Вдруг кто-то сказал за его спиной:

- Ты выглядишь усталым. О, Аллах, я никогда не видела тебя таким усталым.

Мозенрат вздрогнул на первом же слове. Мать снова пришла мучить его.

- Постоянный шепот за спиной, стоит тебе зайти в комнату, - продолжал «Аладдин». – Я постоянно слышу шепот.

Мозенрат начал разматывать пояс. «Я сейчас умру», - вдруг подумал он. Бессилие его тела перешло на новый уровень, слюна превращалась в соль. Мираж в облике Аладдина села рядом с сыном. Она забавлялась, глядя на перекошенное от отвращения лицо Мозенрата.

- У тебя нет никого, кому ты мог бы доверять. Ждешь, что удача не оставит тебя?

- Удача с тем, кто не рассчитывает на нее, - пробормотал Мозенрат, продолжая раздеваться.

- Я видела тебя голым только когда рожала тебя, - глаза Мираж бесстыдно, с жадностью, изучали тело сына. – Что ты делаешь?

Мозенрат перешел на язык, который она понимала:

- Я хочу, чтобы ты сыграла роль в представлении. Убей Хартума для меня.

- Большая роль.

- Нет, - Мозенрат наклонился стащить сапоги.

- У меня есть опыт, который ты можешь использовать.

- Не надейся.

- Если ты хочешь завоевать Аграбу, ты очень долго тянешь.

- Никакой войны не будет, - Мозенрат сидел перед своей матерью совершенно голый, она смотрела на него, не отрываясь.

- Не ври мне, - Мираж прикоснулась пальцами к его шее. Он ударил ее по руке:

- Не трогай меня, пока я не услышу «Да, я согласна исполнить твою маленькую просьбу».

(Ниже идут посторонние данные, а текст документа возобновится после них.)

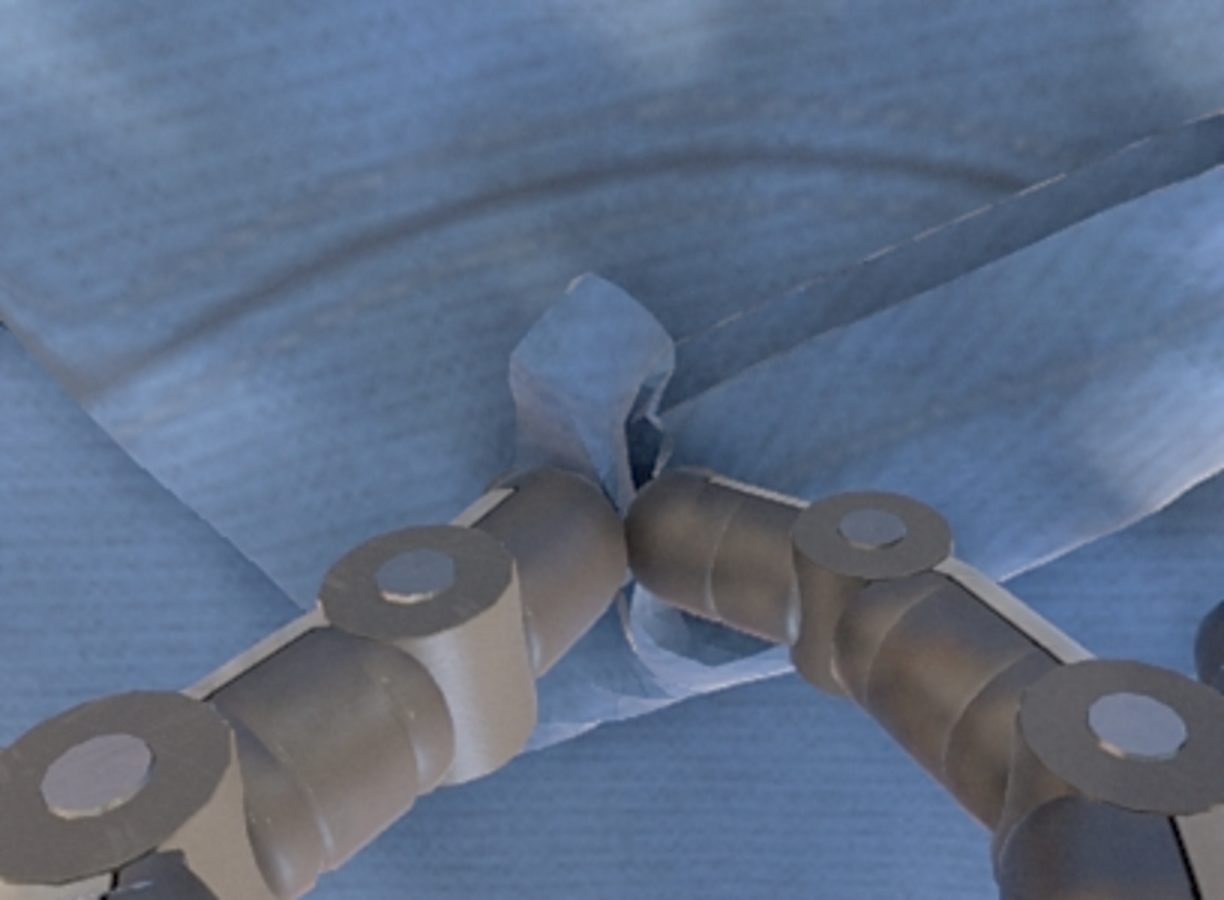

Мираж хотела съязвить, но губы не слушались ее. Собственный голос показался ей незнакомым, когда она произнесла:

- Да… я согласна.

- Хорошо, - Мозенрат лег на бок и зевнул. – Только не могла бы ты… Аладдин – это слишком.

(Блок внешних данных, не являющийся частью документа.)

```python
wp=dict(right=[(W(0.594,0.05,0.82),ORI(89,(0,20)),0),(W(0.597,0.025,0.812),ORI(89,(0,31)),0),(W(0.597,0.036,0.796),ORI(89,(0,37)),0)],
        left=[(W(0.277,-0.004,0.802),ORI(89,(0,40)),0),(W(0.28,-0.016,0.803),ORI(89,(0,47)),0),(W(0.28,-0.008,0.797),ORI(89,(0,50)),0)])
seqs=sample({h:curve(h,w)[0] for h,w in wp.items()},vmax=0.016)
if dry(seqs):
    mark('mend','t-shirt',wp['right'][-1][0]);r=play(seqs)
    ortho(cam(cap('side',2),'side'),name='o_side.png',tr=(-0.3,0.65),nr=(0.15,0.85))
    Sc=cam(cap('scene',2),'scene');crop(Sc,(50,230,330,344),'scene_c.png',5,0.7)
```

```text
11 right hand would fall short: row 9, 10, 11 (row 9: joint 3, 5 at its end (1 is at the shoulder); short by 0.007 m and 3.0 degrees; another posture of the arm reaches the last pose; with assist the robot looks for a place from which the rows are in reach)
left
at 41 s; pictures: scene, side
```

Впервые за время беседы Мираж усмехнулась.

- Кем ты хочешь, чтобы я была? – «Аладдин» дал рукам абсолютную волю. Мозенрат ничего не чувствовал.

- Плевать, - пробормотал он, исчезая в темном сне без сновидений. – Но только не Аладдином.

***************************************

Мозенрат приходил в себя медленно и тяжело. Сначала он ощутил пальцы ног и пошевелил ими, затем глубоко вздохнул, вспомнил свое имя. Он не понимал, где находится.

Его окружали белые простыни и свет. То, на чем он лежал, раскачивалось, как палуба корабля.

Мозенрат поглядел на свои руки. Правая была перебинтована свежими чистыми бинтами, под перевязкой угадывались хлопья возрождающейся плоти. Кто бы ни занимался этим, его сила воли должна быть очень велика. Одежда казалась незнакомой. Мозенрат не помнил у себя таких вещей.

- Он проснулся! – в паланкин просунулась голова Джинна.

- Я думал, он умер, - донесся снаружи спокойный голос Аладдина.

Мозенрат подумал, что женитьба сильно изменила Аладдина: его уже ничего не удивляет.

- Исчезни, - приказал Мозенрат. Джинн скорчил премерзкую рожу, но подчинился.

- Иди, вправь мозги этому пижону, - позвал Джинн, судя по звуку, снова превращаясь во что-то. – Может, мне пересадить его на козла? А то слишком комфортно едет.

Не вытерпев, Мозенрат приподнял полог паланкина и выглянул наружу. Под ним, загребая песок здоровенными лапами, двигалась огромная каменная черепаха.

- Что, скучаешь по верблюдам? – приставал Джинн. Мозенрат не воспринимал Джинна как личность, это волшебное приложение к Аладдину редко удостаивалось прямого ответа от некроманта. Исключения не произошло и в этом случае.

- Ты спал сутки, скоро вечер, - крикнул Аладдин. – Ты не дышал, Султан хотел похоронить тебя.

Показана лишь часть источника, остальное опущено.